Edgar, prit de court, balbutia.

- Euh je… je disais que… tes photos étaient belles… voilà voilà.
- Merci, répondit Ben en souriant. J'attache beaucoup d'importance à mon travail de photographe. D'ailleurs, je considère d'avantage la photo comme une passion que comme un travail. Et c'est la meilleure chose que l'on puisse avoir, un travail passionnant. Tu ne trouves pas ?

Edgar était tendu comme les bretelles d'un obèse. Il ne s'attendait pas dutout à ce que Ben lui réponde avec autant de naturel et de sérénité.

- Ça va ? lui demanda le photographe.
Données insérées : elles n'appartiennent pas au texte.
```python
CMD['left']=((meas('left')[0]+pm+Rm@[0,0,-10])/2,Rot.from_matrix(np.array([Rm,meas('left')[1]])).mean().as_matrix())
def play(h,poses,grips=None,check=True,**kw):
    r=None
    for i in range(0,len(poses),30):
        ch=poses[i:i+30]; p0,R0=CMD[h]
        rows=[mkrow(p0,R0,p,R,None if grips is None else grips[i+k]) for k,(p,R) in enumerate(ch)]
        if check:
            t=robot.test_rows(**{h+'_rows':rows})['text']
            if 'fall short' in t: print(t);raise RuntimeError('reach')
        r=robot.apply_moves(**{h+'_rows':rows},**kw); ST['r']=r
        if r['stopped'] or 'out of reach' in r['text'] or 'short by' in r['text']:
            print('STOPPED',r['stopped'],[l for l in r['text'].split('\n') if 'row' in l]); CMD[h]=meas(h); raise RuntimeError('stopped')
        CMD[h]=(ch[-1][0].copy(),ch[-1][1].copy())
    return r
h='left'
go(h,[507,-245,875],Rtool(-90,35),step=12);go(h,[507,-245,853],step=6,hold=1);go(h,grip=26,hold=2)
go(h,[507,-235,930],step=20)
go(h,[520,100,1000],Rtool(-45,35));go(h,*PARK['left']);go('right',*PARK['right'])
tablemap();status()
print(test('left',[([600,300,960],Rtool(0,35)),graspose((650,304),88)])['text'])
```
Tu as l'air crispé.
- Oui oui. Ça va. C'est juste que …

Benjamin attendit posément la suite. Mais Edgar laissa sa phrase en suspens et poussa un soupir lourd des angoisses qu'il expulsait.

- Je suis désolé. Je dois te paraître enquiquinant avec mes commentaires insipides.
- Non, pas du tout… tenta de tranquilliser Ben.
- C'est que… j'ai du mal à faire la conversation courante ; quand on ne connait pas la personne avec qui on parle, il est difficile de trouver un sujet intéressant qui ne soit pas bateau et attendu. Et je dois bien avouer… que je n'aime pas ce genre de conversation.
- … C'est pas banal, ça, rigola Ben.

Edgar haussa les sourcils.

- Tu te moques de moi… ? demanda-t-il, incrédule.
- Absolument pas. C'est juste que tu viens de me dire que tu n'aimais ni ne savais faire la conversation courante, tout ça en engageant la conversation de ton propre chef. J'ai comme l'impression que ce que tu fais contredit tes dires.

Le jeune médecin fixait Ben, mi-figue, mi-raisin.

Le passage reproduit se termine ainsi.